What would the Lorax say about today’s forest offsets?

The race is on. Democratic presidential candidates are jockeying for position. And climate change is emerging as a top priority. Jay Inslee is making climate the focus of his campaign. Bernie Sanders wants a Green New Deal. Beto O’Rourke’s has a $5 trillion plan to achieve net-zero emissions by 2050. Last week, Joe Biden and Elizabeth Warren released their competing proposals.

All of these candidates are charting an ambitious course. All pledge major support for renewable energy, building energy efficiency standards, clean manufacturing, vehicle standards, and infrastructure. But across these proposals, there’s little (Biden, O’Rourke) or no (Warren, Inslee) mention of land use and forests.

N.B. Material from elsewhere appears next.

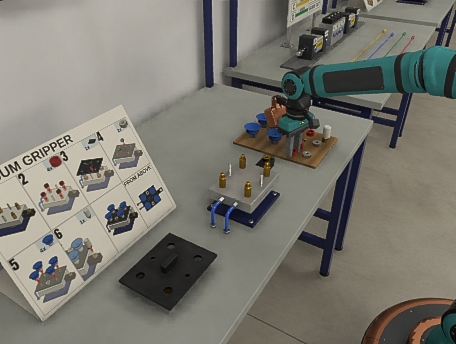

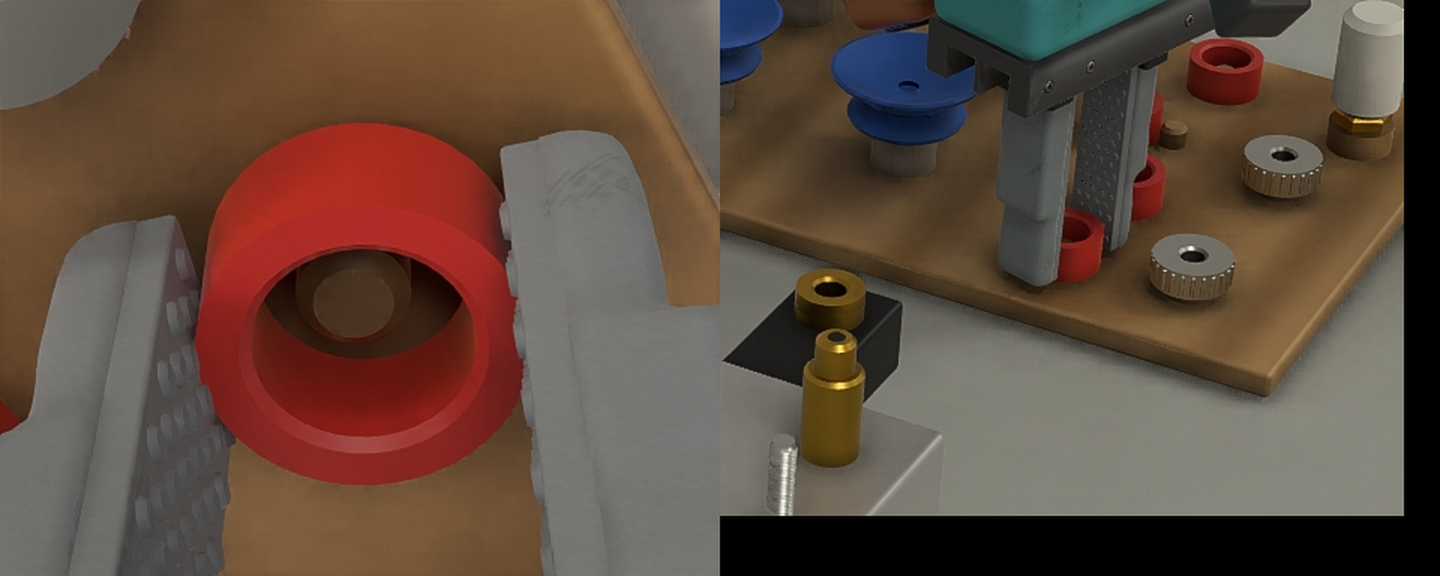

Before you dismiss this remark as tree-hugger-crazy-talk, let’s review some fundamentals. First, it’s estimated that 25% of global emissions come from land use. More importantly, land and trees are among the most cost-effective carbon sequestration options we’ve got. The IPCC estimates that land-related mitigation could contribute as much as 60 percent of abatement through 2030.

So why are efforts to leverage land and forest resources lagging so far behind? One reason is that it’s really hard to measure the GHG emissions released by, or stored in, trees and grass and dirt. Tracking emissions from power plants and factories and automobiles is much easier. What gets measured gets managed.

Measurement challenges notwithstanding, California has been experimenting with a legally enforceable incentive program to reward resource managers for the carbon they keep in their land bank. If we’re going to start charting a course towards more ambitious federal policy, it’s worth taking a clear-eyed look at how California’s offset experiment is working.

California’s Forest Offset Experiment

Under California’s GHG cap-and- trade program, regulated firms can “offset” their GHG emissions with carbon mitigation projects in sectors that are not covered by the cap. Offsets are often characterized as a small part of California’s carbon market because they are capped at 8 percent of permitted emissions. But compared against estimates of emissions reductions, offsets can look pretty significant.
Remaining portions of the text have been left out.